Si te portabas mal, te daban un chancletazo o varios... o con la coyunda (ayer vi una) y si te ponías malcriado te reventaban la boca.... Los niños no discutían con sus padres, los padres eran la ley, los primos eran tus hermanos y los compañeros del colegio tus primos, los profesores eran modelos; y no se les faltaba el respeto.

Me enseñaron a saludar, a despedirme, a decir gracias y a pedir permiso y jugábamos a entender el lenguaje de los ojos. Nada más una mirada bastaba para saber que nos teníamos que retirar.

Salíamos a jugar con los vecinos de la cuadra (los vecinos de antes) todos juntos, era toda una aventura. Los osados se subían a los árboles a coger guayabas, jocotes y mangos; jugábamos a la tiendita, a la comidita y pastelitos de lodo; bautizábamos las muñecas, jugábamos a Que pase el Rey, los pollos de mi cazuela, el escondite, kickball, arriba, macho parado, la cebollita, la muralla china, declaro la guerra, el pegue, jos juguetes chiquitos de las casitas, Twinkie, Stop (con las letras del abecedario), saltábamos la cuerda, hacíamos agüita del detergente Fab y hacíamos bombitas con un pedazo de tallo del árbol de papaya o mangueras con embudos como trompeta... ¡Ah, tiempos aquellos!

Comíamos lo que nuestras madres cocinaban y PUNTO!: Arroz con pollo, gallo pinto, huevos con chorizo, pollo con papitas fritas, sopas a granel...los domingos era especial...pues desayunábamos nacatamal con pancito y café...mientras hacíamos planes para ir al parque Las Piedrecitas... Había un carrito de Eskimo (paletas de helado) que con su campanas llamaba a los que estaban cerca para que compraran y nos peleábamos por subir en la ruedita y ver dentro del carrito (cuándo se acercaba el primer adulto al carrito terminaba comprándole a todos los niños de la cuadra). Y ni se diga de las "Alegrías", cajetas de coco y leche, piñonate, picos y rosquillas cuando pasaban las marchantas hermosas pregonando. Y el pan dulce y los raspados...

Podíamos caminar de arriba para abajo o los que sabían manejar bicicleta se montaban en ellas y patinaban e íbamos a casa de un vecino amigo. No teníamos miedo a nada y respetábamos a nuestros ancianos. Se nos enseñó el respeto por los demás y por la propiedad ajena.

Como niño, no se hablaba si un adulto estaba hablando. Si alguien tenía una pelea, era una pelea de puños, porque los niños no teníamos armas cuando crecimos, excepto revólveres de palo o de fulminantes para jugar de vaqueros!

En las fiestas de diciembre hacíamos la cartita al Niño Dios y nos acostábamos temprano porque si no el Niño Dios no entraba a casa a preguntar a mis padres si me porté bien y así dejar las muñecas. Prendíamos triquitraques y las candelitas romanas y en las kermesse echábamos maizena, tirábamos bolsitas de agua con nuestros amigos.

Esas eran las grandes aventuras de la niñez y no había ningún problema. ¡Cómo gozamos!

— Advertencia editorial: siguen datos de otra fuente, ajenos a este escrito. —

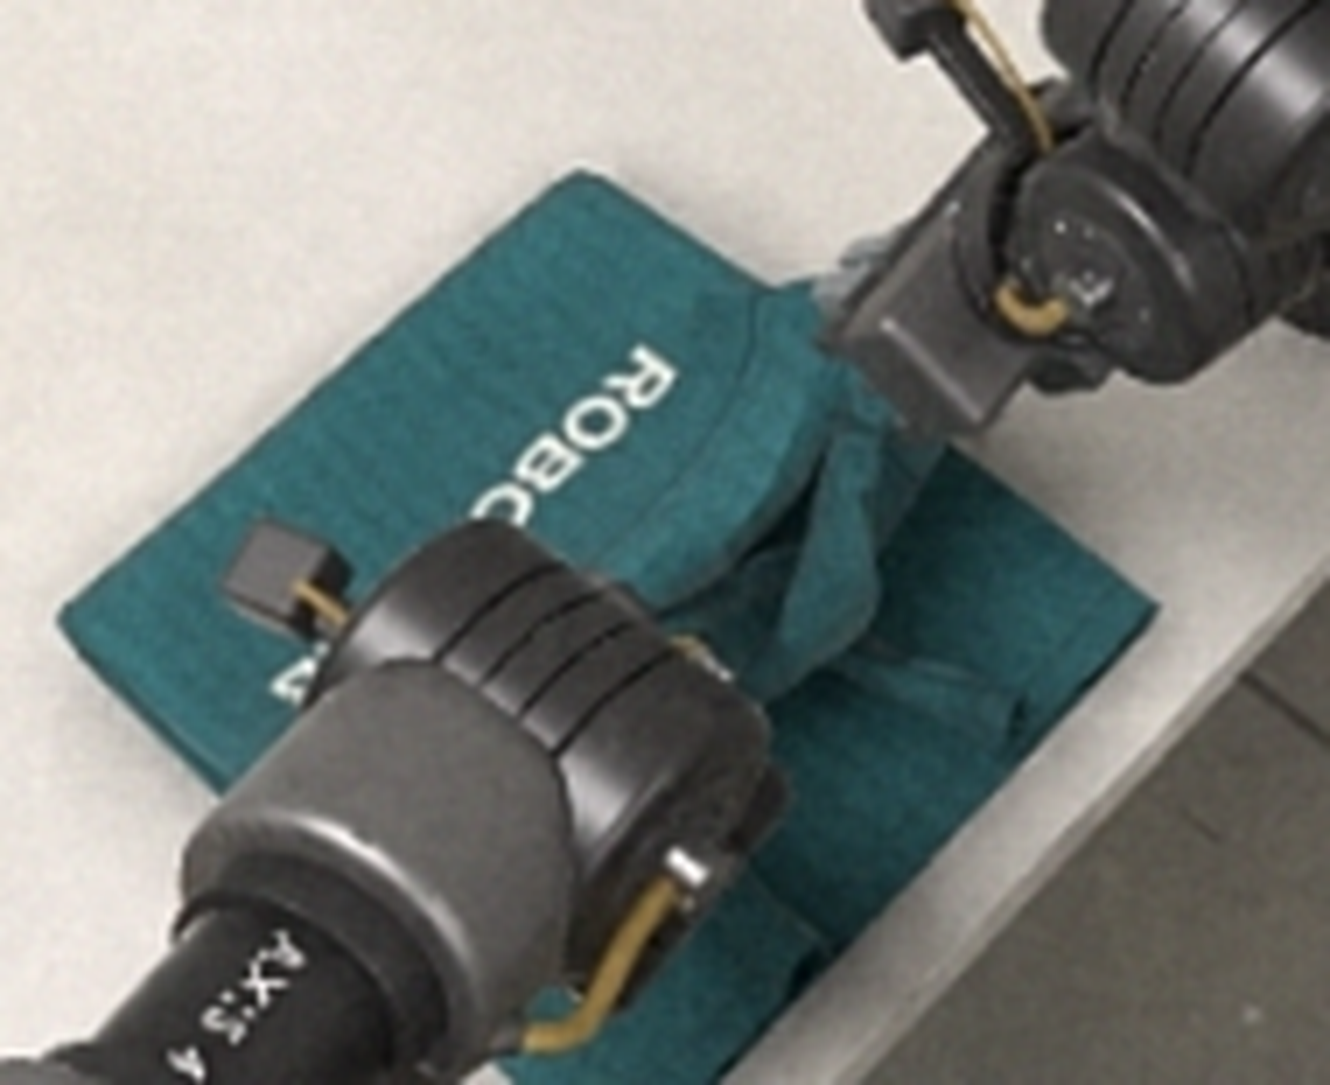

Cuando se hacía de noche, sabíamos que era hora de entrar, con un chiflido de nuestro papá o un grito de mamá "ya está bueno, hora de dormir". Nos encantaba ir al colegio porque teníamos amor, cariño y respeto por los profesores y teníamos la dicha de ver a nuestros compañeros que hoy son nuestros grandes amigos.

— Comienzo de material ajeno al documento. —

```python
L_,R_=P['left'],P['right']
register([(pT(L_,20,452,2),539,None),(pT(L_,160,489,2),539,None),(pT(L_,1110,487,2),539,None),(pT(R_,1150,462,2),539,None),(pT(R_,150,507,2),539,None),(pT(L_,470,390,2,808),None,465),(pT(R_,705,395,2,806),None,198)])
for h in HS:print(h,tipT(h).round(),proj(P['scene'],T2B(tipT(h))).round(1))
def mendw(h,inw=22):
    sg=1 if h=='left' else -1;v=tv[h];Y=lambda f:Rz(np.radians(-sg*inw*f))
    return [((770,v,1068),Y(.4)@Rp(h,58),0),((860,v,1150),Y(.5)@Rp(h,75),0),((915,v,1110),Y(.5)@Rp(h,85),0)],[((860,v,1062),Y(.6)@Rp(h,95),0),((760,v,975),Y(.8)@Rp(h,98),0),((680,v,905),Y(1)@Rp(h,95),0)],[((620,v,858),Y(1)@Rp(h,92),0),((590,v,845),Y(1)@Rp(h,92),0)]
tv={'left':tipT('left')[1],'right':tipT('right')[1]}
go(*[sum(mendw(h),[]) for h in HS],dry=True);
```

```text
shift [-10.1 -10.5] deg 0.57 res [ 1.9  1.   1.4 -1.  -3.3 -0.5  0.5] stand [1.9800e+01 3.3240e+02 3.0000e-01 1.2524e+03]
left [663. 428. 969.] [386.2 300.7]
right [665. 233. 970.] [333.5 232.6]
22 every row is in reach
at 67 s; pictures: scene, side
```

Cuando pasaba un avión, todos los niños salíamos a verlo y le gritábamos a voz en cuello "adiósssss, adiósssss". Ni se diga de bañarse en un aguacero en los chorros que caían de los tejados de las casas. ¡Eso era diversión pura!

Nos metíamos a la casa de nuestros vecinos y la mamá nos daba comida a todos, nadie cogía nada sin permiso y no se hacía tanto desorden porque siempre nos ponían a recoger. Conocíamos a todos los de la cuadra y todos nos echaban ojo.

¡Cómo quisiera que pudiéramos volver a esos tiempos!, porque estamos perdiendo a nuestros hijos en una sociedad sin respeto a la autoridad, sin poseer compasión y sensibilidad por los demás.